Сзади послышались восхищенные вздохи Ивонны и Лины. Они завороженно озирались по сторонам. В довершение завалились три друга во главе с Борисом. Я почувствовала, что Борис изо всех сил старался казаться спокойным.
Он нарочито медленно проследовал к соседнему со мной креслу, протянул руку и сжал мою ладонь, посмотрел на Тарена, перевел взгляд обратно на меня. Другой рукой он достал из кармана бархатную коробочку и протянул мне.
— Малыш, — в его интонации промелькнули виноватые нотки, — ты не заметила мой подарок?
— Я уже посадила розы, — натянуто улыбнулась я, — спасибо.
Мне было неловко. Я, действительно, забыла про эту коробочку.
— О, ты опять за свое, — проронил Борис, потом спохватился и сменил тон: — Всем девушкам нравятся розы, но еще больше им нравятся бриллианты! — просиял Борис, раскрывая коробочку.

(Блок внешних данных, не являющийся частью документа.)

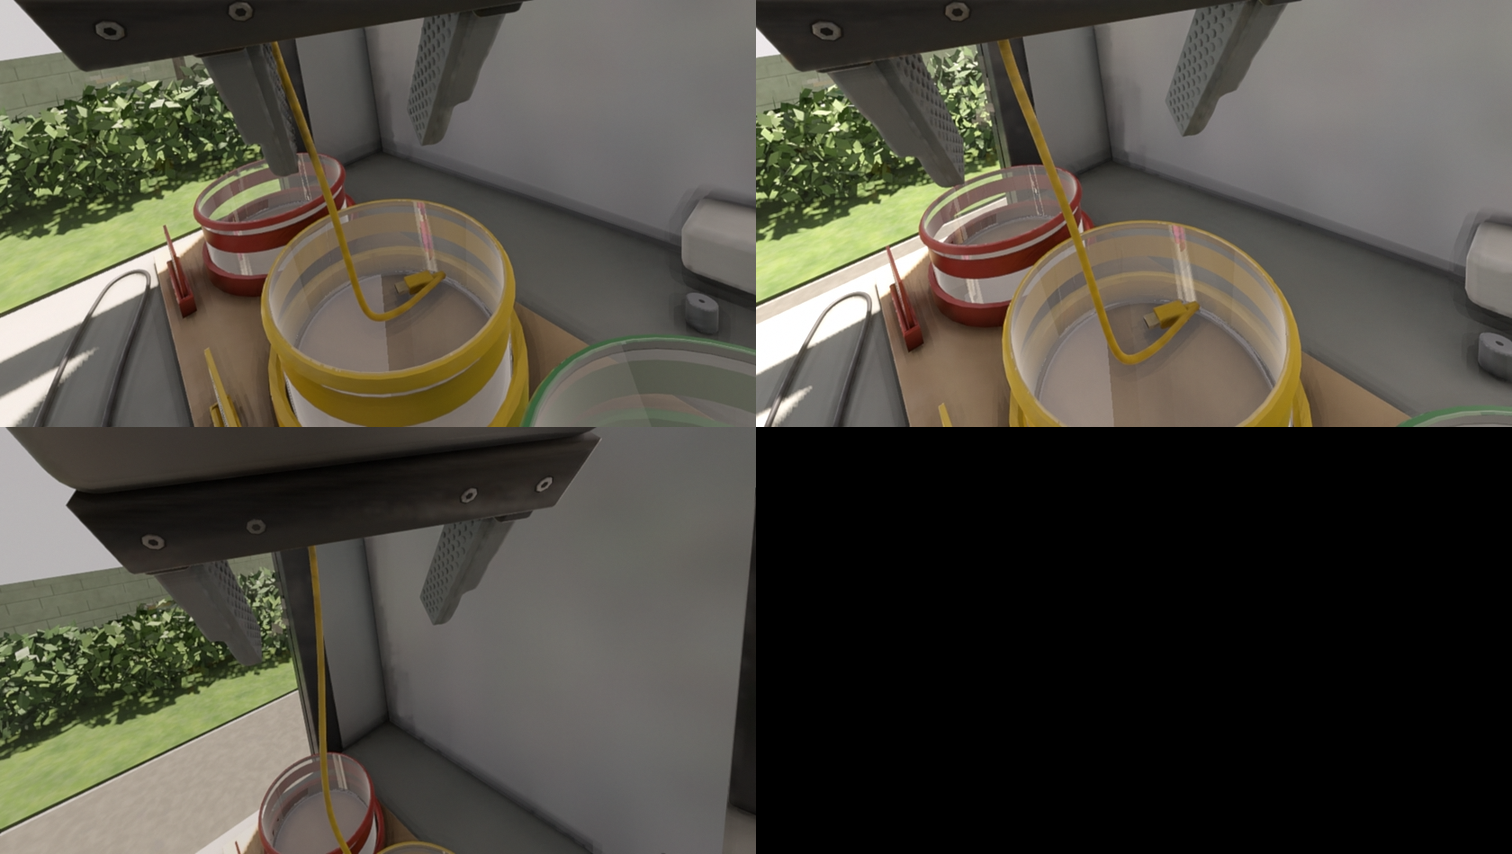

На подушечке был комплект сережек, в точности подходящий к обручальному кольцу: два огромных камня, немногим уступающие размерами бриллианту на кольце.
Я вспомнила примерные подсчеты стоимости кольца Мирой и мне стало нехорошо.
— Борис, надеюсь их можно вернуть, — сглотнула я.
Вокруг нас столпились друзья. Ближе всех стояла Мира. Она подхватила коробочку и поднесла повыше к глазам, с замиранием взирая на ювелирные изделия.
— Ты заслужила! — воскликнул Борис, — По результатам последнего обследования мне выписали двойную премию.
Он снова взял меня за руку и поглаживал ее подушечкой большого пальца.
— И подвергли дальнейшим издевательствам твой энергетический фон, — перебил его Тарен.
Борис поперхнулся. Я не особенно разбиралась в потоках, составляющих оболочку тела, но посмотрела на наши руки и затаила дыхание. Вокруг моей кисти кружились маленькие ниточки шакти. Они вытягивались из пространства, сочились из моей кисти и маленькими завихрениями устремлялись по руке Бориса, немедленно исчезали, соприкасаясь с его телом.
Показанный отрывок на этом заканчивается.